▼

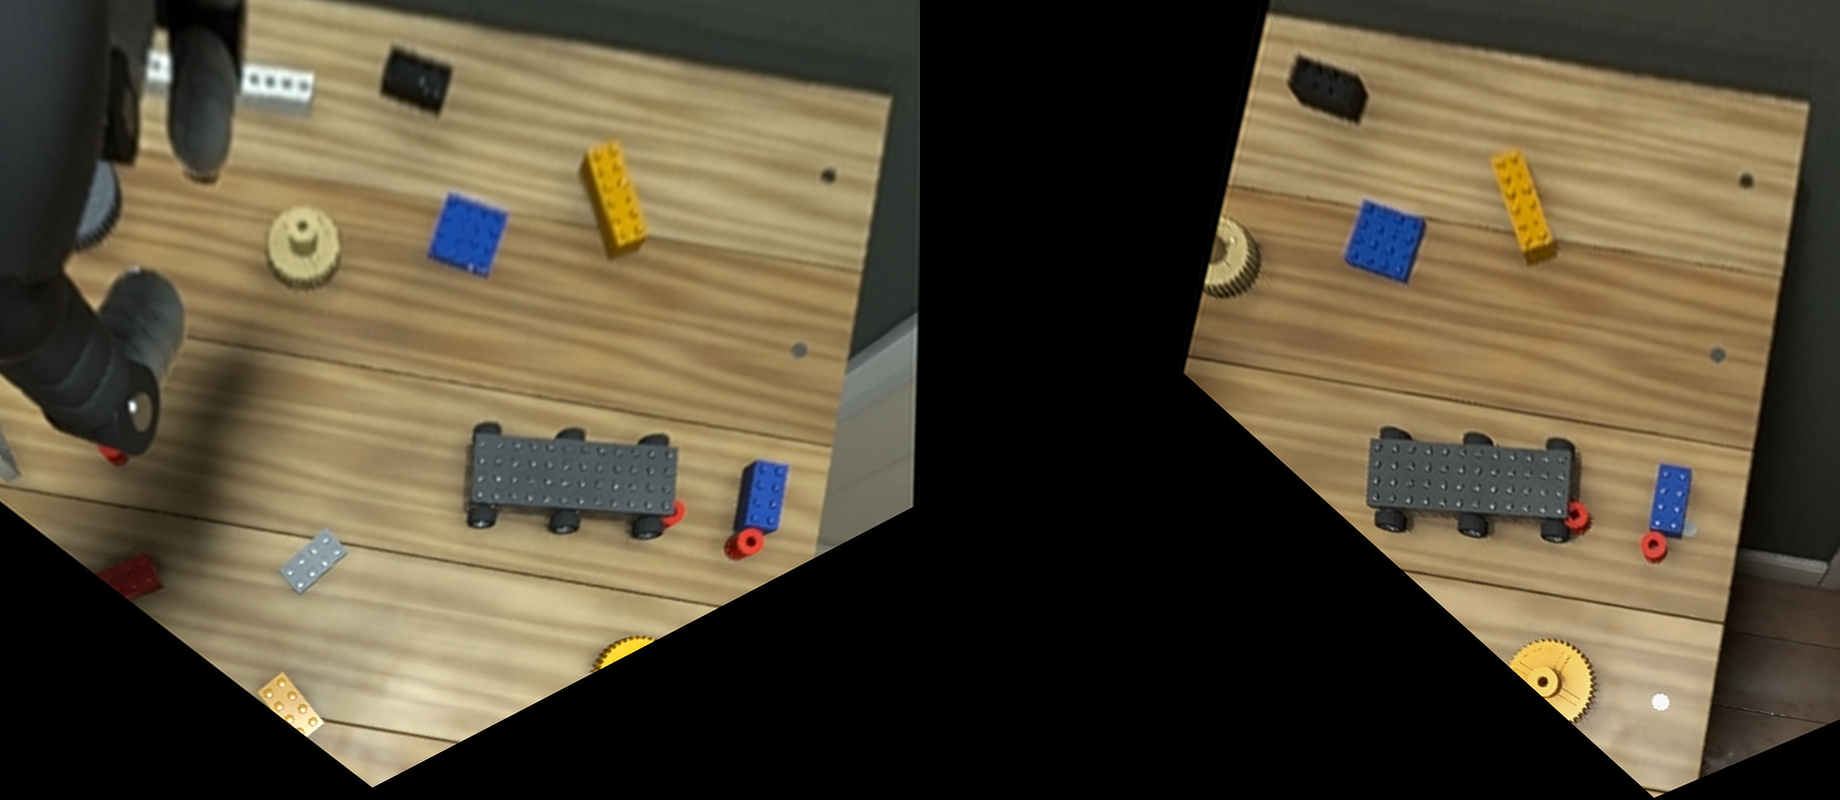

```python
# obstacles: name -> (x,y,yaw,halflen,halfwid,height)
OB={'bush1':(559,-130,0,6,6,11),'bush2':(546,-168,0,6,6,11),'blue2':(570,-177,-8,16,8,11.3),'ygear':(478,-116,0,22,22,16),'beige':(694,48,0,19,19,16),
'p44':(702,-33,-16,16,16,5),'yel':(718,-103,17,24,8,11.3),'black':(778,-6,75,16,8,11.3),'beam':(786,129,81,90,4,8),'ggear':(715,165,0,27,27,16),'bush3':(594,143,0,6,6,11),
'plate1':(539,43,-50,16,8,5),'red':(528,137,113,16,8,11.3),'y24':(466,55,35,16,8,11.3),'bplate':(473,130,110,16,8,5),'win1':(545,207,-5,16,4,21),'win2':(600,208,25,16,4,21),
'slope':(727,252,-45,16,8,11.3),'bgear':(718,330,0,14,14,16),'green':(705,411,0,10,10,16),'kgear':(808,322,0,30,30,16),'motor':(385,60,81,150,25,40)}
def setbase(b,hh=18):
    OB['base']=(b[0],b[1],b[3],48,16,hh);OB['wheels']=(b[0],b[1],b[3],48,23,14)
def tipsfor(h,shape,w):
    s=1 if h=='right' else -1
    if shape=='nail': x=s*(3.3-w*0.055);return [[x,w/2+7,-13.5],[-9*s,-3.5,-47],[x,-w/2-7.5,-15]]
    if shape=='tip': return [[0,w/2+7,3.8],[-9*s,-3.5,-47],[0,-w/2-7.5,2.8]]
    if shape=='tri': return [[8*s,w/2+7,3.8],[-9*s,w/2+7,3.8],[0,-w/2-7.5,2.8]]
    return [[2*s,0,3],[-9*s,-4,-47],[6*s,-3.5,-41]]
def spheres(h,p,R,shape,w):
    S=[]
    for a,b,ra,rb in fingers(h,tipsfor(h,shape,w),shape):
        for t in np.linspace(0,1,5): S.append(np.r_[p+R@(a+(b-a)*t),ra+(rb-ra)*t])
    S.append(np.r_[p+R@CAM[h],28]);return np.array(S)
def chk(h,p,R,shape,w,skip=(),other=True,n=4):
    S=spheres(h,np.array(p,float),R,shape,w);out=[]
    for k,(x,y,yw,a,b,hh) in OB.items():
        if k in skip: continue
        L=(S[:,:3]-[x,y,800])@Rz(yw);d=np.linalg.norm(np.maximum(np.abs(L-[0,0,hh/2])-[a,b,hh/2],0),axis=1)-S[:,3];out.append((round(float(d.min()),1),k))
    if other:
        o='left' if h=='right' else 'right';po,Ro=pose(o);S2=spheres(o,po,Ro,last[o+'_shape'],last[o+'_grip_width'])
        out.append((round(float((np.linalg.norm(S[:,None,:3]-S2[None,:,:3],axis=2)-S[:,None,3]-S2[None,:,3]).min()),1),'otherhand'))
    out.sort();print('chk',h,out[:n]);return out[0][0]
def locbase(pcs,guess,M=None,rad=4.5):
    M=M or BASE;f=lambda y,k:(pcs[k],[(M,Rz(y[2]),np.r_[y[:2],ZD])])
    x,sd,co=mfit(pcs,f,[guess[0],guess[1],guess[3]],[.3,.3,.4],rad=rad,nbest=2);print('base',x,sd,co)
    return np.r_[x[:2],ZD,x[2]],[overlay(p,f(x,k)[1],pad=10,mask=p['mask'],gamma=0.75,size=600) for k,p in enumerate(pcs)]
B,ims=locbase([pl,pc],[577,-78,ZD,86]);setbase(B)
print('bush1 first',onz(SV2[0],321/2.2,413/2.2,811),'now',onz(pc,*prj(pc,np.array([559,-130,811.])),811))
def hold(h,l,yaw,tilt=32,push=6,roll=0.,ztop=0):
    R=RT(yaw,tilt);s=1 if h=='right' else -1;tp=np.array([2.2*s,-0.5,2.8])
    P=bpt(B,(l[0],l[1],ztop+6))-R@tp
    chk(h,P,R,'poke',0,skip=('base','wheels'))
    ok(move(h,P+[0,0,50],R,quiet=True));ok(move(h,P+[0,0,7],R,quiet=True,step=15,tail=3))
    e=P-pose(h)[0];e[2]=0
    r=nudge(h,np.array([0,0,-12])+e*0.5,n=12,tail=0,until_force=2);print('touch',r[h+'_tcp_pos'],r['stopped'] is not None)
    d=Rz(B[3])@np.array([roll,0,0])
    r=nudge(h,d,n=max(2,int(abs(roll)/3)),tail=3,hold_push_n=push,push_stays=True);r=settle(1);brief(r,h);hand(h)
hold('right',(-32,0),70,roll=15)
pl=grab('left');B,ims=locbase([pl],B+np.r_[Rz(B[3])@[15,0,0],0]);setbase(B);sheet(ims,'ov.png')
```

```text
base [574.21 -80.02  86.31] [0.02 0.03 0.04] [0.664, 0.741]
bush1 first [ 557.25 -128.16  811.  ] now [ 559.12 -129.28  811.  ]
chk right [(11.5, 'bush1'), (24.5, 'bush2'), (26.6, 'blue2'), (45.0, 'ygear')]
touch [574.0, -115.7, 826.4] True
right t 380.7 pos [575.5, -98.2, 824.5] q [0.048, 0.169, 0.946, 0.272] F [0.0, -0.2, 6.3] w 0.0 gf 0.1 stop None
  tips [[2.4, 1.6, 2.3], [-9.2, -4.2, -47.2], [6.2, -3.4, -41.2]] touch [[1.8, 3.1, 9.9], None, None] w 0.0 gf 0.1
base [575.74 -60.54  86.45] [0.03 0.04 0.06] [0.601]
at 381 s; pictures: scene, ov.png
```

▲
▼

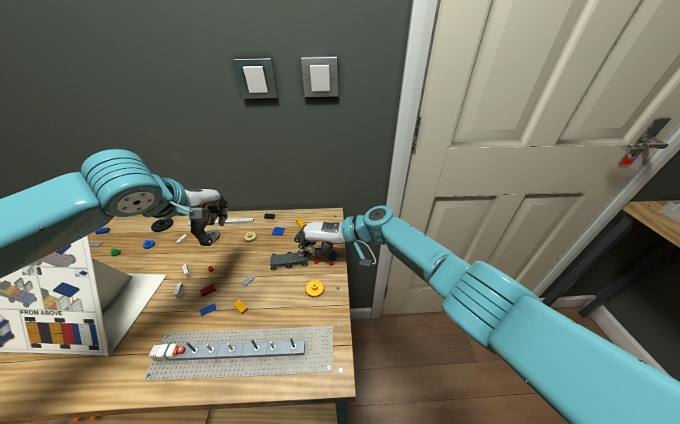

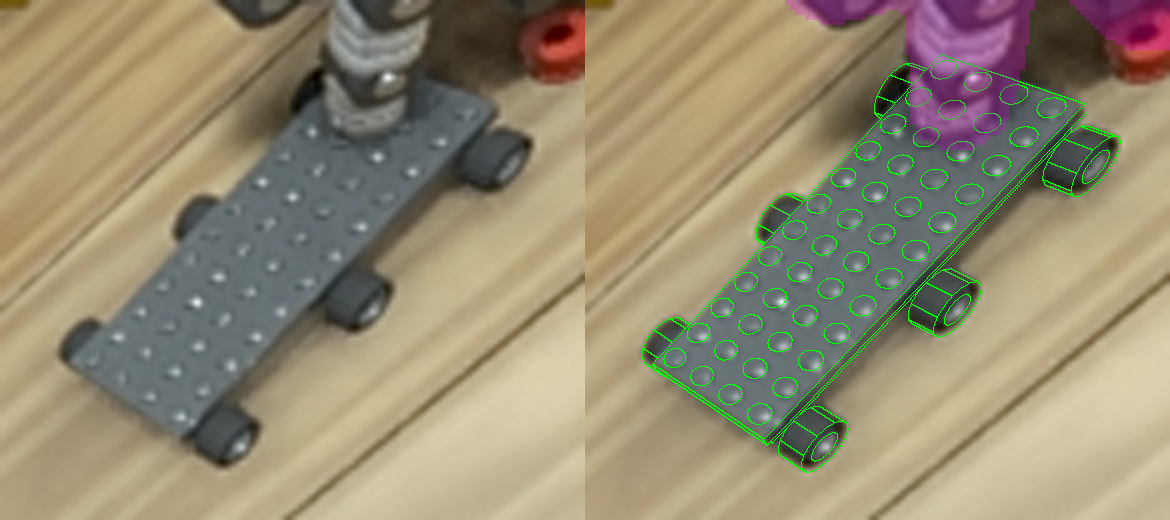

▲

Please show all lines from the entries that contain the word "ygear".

OB={'bush1':(559,-130,0,6,6,11),'bush2':(546,-168,0,6,6,11),'blue2':(570,-177,-8,16,8,11.3),'ygear':(478,-116,0,22,22,16),'beige':(694,48,0,19,19,16),
chk right [(11.5, 'bush1'), (24.5, 'bush2'), (26.6, 'blue2'), (45.0, 'ygear')]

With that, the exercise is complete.